So the upcoming November election is top of mind for owners and workers throughout the industry. While many are more concerned with staying afloat in the week ahead than with policy that won’t take shape until January, members of the field are certainly keeping an eye on which administration—and which local lawmakers—will be controlling their fates in four months’ time.

This story is part of a special report examining what’s at stake for a wide range of industries—and for many workers—in this year’s election.

From takeout-only storefronts to fine-dining establishments, the single universal requirement of eating at a restaurant—that, to consume your food, you need to remove your face mask—has made the industry’s reopening during the coronavirus pandemic especially fraught. With restrictions on indoor dining capacity and colder weather in many parts of the country soon to make outdoor dining—thought to be a less likely setting for transmission of COVID-19—less appealing, getting these businesses through the upcoming months is more important to operators than ever.

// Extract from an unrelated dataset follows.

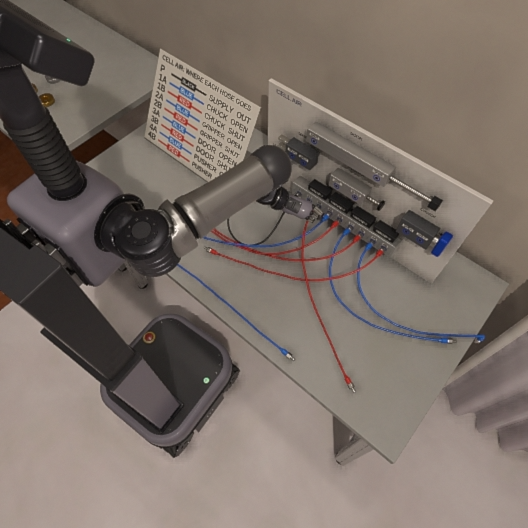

These restaurant industry professionals—from Top Chef judge and restaurateur Tom Colicchio to the owner of a business shuttered by the coronavirus pandemic—told Fortune which issues are most important to them this election cycle.

Economic relief

The top priority for many throughout the restaurant industry is the urgent need for economic relief. One in four unemployed workers since the beginning of the coronavirus pandemic in the United States have been restaurant workers, according to the Independent Restaurant Coalition.

The group, formed to protect the interests of independent owners in the industry, is lobbying for the Restaurants Act, which would provide $120 billion in relief for the industry. Advocates are calling for that legislation in addition to the Paycheck Protection Program, which was available to all sorts of businesses.

The bill is endorsed by operators at all levels of the industry, from mom-and-pop shops up to representatives of national chain establishments. “We’re comfortable asking for special treatment,” says Sean Kennedy, executive vice president for public affairs for the National Restaurant Association, “because we are uniquely affected.”

President Trump has heard from restaurant operators over the past several months, including through a May roundtable. “The Trump Administration has undertaken unprecedented actions to alleviate the burden coronavirus has imposed on the restaurant and hospitality industry,” White House deputy press secretary Sarah Matthews said in a statement to Fortune. “From launching the Paycheck Protection Program to providing employers the option to defer their payroll taxes, President Trump has been on the front lines providing flexibility and relief for America’s restaurateurs throughout this pandemic.”

As a candidate, rather than an officeholder, Democratic nominee Joe Biden has not as directly addressed the restaurant industry, but the Biden campaign points out that his proposals to aid small businesses would apply to much of the sector.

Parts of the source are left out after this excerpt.